QUEM É O SENHOR?
As Escrituras Sagradas fala,
de um Rei que abençoou Abraão quando este retornou de uma guerra,
dizendo: “Bendito seja Abraão pelo Deus Altíssimo, o Criados
dos Céus e da Terra!” (Gênesis 14:19). Quem é esse
rei que apareceu ali, chamado Melquisideque, Rei de Salém, a quem Abraão
deu o dízimo de tudo o que havia conquistado? A seu respeito o escritor
do Livro de Hebreus disse: “Porque Melquisideque, rei de Salém,
sacerdote do Deus Altíssimo, que saiu ao encontro de Abraão quando
este regressava da matança dos reis, e o abençoou, a quem também
Abraão separou o dízimo de tudo (Sendo primeiramente, por interpretação
do seu nome, rei de justiça, e depois também rei de Salém,
que é rei de paz; sem pai, sem mãe, sem genealogia, não
tendo princípio de dias nem fim de vida, mas feito semelhante ao filho
de Deus) permanece sacerdote para sempre. Considerai, pois, quão grande
era aquele, a quem até o patriarca Abraão deu o dízimo
dentre os melhores despojos... Ora, sem contradição alguma, o
menor é abençoado pelo maior” (Hebreus 7:1,7,7).
Pois bem! Não
estaria aí o escritor afirmando aquele Melquisideque maior que Abraão,
podendo assim abençoá-lo? Também não teria demonstrado
a sua semelhança com o Filho de Deus, dizendo, em outras palavras, que
aquele, semelhante ao filho de Deus, era o próprio Deus, abençoando
Abraão? Mais isto não chega a ser novidade pois que o próprio
Senhor Jesus, em conversa com os judeus, não negou quem Ele era: “Disseram-lhe
pois os Judeus: ainda não tens cinqüenta anos, e viste Abraão?
Respondeu-lhes Jesus: Em verdade, em verdade vos digo que antes que Abraão
existisse, eu sou” (João 8:58).
O essencial de tudo
é considerarmos a importância das Escrituras Sagradas para nós
Cristãos, uma vez que, somente assim, encontraremos explicação
para os mistérios que envolvem a nossa fé em Cristo.

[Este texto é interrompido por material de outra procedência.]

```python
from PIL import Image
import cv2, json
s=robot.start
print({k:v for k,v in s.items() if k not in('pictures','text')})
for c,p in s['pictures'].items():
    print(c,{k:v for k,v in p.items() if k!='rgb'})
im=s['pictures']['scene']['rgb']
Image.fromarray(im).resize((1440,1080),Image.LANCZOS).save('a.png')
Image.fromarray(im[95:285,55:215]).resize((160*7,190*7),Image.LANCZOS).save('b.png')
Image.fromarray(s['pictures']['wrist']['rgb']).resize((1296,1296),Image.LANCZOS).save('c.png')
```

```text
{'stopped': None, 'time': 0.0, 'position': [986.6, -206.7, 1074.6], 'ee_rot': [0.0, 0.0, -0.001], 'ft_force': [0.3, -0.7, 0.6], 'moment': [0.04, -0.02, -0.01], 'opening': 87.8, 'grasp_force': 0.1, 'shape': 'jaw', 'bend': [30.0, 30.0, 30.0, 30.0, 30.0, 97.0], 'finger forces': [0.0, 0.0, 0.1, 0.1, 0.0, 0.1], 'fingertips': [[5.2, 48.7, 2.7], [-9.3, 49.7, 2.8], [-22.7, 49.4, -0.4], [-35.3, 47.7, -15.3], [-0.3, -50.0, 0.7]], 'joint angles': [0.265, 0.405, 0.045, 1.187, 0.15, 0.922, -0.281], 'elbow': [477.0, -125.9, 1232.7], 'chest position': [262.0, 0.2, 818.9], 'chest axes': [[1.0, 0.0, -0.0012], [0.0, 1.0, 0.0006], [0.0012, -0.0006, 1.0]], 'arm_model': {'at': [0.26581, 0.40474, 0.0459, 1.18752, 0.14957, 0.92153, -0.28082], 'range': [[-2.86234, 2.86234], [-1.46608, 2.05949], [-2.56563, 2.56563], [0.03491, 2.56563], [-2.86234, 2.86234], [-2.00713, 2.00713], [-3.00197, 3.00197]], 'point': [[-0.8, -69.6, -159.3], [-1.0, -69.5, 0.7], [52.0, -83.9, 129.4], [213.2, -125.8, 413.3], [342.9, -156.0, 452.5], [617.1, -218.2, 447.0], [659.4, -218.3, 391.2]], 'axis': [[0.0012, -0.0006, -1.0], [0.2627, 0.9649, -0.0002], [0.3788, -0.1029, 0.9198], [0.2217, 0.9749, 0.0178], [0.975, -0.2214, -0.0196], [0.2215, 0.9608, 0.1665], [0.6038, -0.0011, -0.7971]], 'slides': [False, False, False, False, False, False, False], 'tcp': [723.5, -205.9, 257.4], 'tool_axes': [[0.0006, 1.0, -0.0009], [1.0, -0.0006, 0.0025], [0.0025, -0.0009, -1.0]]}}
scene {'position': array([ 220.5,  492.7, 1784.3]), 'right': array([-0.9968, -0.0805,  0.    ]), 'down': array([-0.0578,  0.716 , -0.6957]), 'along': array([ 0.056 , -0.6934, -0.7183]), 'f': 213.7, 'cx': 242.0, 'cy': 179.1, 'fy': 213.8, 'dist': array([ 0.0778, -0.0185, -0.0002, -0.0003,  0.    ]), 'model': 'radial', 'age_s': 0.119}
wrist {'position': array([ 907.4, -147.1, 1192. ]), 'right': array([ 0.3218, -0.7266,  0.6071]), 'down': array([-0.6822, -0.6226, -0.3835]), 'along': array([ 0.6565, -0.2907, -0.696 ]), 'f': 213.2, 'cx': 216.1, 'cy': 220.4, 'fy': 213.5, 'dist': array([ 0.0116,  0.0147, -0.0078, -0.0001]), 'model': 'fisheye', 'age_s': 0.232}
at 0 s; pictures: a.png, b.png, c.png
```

Foram do
próprio Cristo as seguintes palavras: “Deus é Espírito,
e é necessário que os que adoram o adorem em espírito e
em verdade” (João 4:24). Creio eu, ser então de espírito
para espírito, não com os olhos. Vejam como Abraão recebeu
a bênção daquele homem e deu a ele o dízimo de tudo
o que havia conquistado, sem conhecê-lo, sem saber sua origem. A única
explicação é a comunicação entre os espíritos
de um e de outro. De um lado, o Espírito de Deus afirmando ter entregado
nas mãos de Abraão os seus inimigos; e de outro, Abraão
crendo ser o Deus Altíssimo, o Criador dos céus e da Terra, o
autor de toda aquela conquista, a pessoa com quem ele falava. Ainda, não
hesitou em receber a bênção, considerando-o maior, demonstrando
plena segurança ao lhe dar o dízimo de tudo, prova evidente de
que sabia perfeitamente o que estava fazendo. Pouco se importou em saber o que
Melquisedeque faria daí por diante. A sua fé não estava
no que ele via e sim em quem havia falado com ele em espírito, usando
aquele corpo, ou seja, o próprio Deus.
O ensinamento que
tiramos e a conclusão a que chegamos é que Melquisedeque foi ali
uma exteriorização, uma figura de Cristo. Também Jesus
Cristo é, sem dúvida, a encarnação de Deus, a legítima
manifestação do Deus Altíssimo, o Criador dos céus
e da Terra. Certamente Abrão, diante do Senhor Jesus, jamais deixaria
de adorá-lo. Dele disse o Apóstolo Paulo: “...é a
imagem de Deus invisível...”. E mais: “...tudo foi criado
por ele e para ele”. (Colossenses 1:15,16).
INFORMATIVO VEREDA: Ano 01 - número 05 - Goiânia, setembro de 2000.